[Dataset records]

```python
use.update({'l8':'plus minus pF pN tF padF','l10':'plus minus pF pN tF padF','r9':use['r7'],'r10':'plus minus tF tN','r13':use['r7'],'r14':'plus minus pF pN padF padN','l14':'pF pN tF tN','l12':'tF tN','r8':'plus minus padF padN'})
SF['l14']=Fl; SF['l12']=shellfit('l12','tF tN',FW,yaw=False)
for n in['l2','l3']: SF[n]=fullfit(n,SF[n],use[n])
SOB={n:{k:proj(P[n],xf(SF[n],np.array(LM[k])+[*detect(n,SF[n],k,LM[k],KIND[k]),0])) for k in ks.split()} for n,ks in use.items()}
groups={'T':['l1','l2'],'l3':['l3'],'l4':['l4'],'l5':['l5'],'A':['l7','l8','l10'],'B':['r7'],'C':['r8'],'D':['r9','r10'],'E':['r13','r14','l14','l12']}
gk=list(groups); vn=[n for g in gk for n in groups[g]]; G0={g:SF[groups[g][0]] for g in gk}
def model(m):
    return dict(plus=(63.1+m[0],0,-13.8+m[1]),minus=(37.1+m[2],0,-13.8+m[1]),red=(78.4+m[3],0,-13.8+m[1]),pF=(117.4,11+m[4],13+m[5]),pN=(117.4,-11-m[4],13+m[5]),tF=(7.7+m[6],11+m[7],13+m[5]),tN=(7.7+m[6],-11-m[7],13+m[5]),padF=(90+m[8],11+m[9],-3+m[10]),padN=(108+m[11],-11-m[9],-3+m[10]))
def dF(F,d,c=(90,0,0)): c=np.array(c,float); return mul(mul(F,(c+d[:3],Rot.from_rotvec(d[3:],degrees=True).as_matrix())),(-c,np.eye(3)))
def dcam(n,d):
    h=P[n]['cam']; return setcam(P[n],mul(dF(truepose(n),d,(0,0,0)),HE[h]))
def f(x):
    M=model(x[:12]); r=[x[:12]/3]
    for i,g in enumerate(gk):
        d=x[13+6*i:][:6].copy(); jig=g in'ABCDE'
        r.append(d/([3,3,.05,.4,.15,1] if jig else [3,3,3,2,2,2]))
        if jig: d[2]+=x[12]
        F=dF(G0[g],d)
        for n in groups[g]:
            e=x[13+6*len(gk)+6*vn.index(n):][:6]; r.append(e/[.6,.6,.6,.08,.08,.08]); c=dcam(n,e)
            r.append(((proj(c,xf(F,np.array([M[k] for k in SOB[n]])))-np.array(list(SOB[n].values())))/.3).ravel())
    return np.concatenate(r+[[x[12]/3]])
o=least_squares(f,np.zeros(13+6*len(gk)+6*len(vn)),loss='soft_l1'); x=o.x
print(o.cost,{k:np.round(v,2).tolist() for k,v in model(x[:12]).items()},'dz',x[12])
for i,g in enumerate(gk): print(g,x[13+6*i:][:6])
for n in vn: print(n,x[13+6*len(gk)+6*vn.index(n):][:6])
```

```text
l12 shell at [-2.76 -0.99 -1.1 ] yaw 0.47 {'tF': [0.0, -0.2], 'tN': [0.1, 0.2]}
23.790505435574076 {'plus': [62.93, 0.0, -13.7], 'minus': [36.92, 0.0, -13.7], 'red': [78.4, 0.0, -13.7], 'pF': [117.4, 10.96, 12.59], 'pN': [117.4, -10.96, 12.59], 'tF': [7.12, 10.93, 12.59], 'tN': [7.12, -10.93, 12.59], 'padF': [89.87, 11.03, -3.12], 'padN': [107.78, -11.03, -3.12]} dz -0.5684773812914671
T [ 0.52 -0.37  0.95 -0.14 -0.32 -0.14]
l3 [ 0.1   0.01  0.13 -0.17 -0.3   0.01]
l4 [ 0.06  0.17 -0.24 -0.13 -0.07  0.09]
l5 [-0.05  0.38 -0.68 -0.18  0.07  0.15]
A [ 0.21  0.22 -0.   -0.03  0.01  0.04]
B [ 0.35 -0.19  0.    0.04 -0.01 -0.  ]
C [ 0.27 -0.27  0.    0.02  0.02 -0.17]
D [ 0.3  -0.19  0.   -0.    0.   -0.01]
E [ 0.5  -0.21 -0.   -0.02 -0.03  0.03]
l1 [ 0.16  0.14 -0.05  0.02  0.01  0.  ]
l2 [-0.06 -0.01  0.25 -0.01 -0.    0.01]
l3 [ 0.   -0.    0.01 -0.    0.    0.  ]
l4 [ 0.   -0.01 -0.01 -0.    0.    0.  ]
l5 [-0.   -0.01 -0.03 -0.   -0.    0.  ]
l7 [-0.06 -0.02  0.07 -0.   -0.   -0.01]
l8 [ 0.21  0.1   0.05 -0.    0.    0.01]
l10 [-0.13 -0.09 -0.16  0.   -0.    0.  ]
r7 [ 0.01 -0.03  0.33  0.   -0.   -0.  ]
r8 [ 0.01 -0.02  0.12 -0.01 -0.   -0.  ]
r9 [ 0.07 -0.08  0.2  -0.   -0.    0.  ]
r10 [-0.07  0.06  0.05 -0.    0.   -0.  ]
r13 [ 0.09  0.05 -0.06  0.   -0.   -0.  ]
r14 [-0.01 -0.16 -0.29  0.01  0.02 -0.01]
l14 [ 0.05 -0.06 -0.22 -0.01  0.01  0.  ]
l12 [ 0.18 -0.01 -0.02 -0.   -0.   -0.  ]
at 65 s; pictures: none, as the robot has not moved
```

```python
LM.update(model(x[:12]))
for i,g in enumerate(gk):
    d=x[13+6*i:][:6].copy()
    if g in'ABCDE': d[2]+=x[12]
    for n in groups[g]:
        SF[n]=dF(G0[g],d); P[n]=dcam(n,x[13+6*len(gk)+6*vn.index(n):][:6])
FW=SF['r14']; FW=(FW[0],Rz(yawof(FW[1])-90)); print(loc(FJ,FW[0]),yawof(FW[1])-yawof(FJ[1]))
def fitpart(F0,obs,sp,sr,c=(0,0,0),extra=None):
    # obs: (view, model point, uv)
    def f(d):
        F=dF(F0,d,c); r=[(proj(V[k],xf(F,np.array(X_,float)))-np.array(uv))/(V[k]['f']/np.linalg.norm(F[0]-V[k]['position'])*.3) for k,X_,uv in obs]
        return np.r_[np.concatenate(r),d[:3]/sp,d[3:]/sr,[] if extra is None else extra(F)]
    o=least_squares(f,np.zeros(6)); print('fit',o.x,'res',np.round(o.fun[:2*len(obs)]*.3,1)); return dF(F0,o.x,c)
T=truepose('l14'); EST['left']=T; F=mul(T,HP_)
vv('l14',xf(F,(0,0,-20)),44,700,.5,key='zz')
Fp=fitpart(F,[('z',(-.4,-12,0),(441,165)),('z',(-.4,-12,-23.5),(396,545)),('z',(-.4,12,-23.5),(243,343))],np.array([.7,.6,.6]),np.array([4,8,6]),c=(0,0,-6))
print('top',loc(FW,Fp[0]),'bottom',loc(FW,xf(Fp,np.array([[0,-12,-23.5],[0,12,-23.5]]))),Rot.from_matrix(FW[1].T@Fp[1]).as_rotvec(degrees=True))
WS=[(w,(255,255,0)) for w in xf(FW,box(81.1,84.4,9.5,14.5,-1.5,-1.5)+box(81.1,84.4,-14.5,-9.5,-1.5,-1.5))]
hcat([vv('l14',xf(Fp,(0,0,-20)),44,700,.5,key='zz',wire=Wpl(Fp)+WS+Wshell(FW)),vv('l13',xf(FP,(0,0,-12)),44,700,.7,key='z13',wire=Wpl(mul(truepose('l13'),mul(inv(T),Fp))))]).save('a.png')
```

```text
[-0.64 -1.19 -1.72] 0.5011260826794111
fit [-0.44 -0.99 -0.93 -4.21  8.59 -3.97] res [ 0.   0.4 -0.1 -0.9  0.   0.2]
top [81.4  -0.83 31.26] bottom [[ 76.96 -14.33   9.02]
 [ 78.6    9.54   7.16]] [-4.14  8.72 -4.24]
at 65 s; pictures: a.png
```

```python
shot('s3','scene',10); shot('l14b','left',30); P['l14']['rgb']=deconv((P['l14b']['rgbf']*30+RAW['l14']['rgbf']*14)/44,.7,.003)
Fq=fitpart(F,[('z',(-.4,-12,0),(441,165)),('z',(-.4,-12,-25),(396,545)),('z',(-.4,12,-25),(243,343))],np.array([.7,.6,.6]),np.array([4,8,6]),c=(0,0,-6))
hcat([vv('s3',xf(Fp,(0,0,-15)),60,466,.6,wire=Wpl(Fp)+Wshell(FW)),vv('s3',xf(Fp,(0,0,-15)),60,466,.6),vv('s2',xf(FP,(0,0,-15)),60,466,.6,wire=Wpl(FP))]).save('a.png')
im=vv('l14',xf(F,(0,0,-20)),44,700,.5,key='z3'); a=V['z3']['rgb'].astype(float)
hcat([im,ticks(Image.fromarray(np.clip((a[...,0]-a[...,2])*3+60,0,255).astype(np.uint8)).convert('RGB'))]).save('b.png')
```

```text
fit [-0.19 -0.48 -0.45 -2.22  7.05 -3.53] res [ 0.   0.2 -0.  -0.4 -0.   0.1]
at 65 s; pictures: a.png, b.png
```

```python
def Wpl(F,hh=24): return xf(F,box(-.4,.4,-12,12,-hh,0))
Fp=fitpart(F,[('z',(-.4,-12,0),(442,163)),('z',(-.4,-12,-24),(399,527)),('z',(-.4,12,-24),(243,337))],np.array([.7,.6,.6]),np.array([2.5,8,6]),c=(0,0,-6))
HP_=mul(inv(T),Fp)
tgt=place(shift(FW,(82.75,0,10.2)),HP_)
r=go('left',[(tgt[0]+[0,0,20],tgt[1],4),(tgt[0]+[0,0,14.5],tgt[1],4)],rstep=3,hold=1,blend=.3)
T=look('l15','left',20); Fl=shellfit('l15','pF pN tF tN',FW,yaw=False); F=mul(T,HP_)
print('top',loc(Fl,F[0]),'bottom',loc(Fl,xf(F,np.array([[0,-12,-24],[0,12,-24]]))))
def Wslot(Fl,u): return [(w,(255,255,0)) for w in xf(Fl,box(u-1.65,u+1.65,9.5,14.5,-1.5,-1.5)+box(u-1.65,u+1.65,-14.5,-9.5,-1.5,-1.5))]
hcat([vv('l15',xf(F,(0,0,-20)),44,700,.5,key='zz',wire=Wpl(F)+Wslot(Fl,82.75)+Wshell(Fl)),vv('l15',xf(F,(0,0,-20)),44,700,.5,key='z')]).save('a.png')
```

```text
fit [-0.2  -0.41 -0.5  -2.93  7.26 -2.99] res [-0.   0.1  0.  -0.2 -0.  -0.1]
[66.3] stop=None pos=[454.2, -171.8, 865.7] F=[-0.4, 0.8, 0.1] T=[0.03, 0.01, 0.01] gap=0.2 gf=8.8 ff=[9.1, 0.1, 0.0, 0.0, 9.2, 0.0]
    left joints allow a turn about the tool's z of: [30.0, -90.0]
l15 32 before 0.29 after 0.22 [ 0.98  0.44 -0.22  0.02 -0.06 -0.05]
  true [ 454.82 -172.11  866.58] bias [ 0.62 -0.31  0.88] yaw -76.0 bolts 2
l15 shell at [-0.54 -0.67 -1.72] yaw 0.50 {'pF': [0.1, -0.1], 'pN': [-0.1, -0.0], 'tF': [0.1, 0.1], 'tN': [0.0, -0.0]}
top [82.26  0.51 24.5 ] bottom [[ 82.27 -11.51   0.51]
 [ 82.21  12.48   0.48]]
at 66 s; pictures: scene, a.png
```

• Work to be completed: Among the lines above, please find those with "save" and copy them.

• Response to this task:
hcat([vv('l14',xf(Fp,(0,0,-20)),44,700,.5,key='zz',wire=Wpl(Fp)+WS+Wshell(FW)),vv('l13',xf(FP,(0,0,-12)),44,700,.7,key='z13',wire=Wpl(mul(truepose('l13'),mul(inv(T),Fp))))]).save('a.png')
hcat([vv('s3',xf(Fp,(0,0,-15)),60,466,.6,wire=Wpl(Fp)+Wshell(FW)),vv('s3',xf(Fp,(0,0,-15)),60,466,.6),vv('s2',xf(FP,(0,0,-15)),60,466,.6,wire=Wpl(FP))]).save('a.png')
hcat([im,ticks(Image.fromarray(np.clip((a[...,0]-a[...,2])*3+60,0,255).astype(np.uint8)).convert('RGB'))]).save('b.png')
hcat([vv('l15',xf(F,(0,0,-20)),44,700,.5,key='zz',wire=Wpl(F)+Wslot(Fl,82.75)+Wshell(Fl)),vv('l15',xf(F,(0,0,-20)),44,700,.5,key='z')]).save('a.png')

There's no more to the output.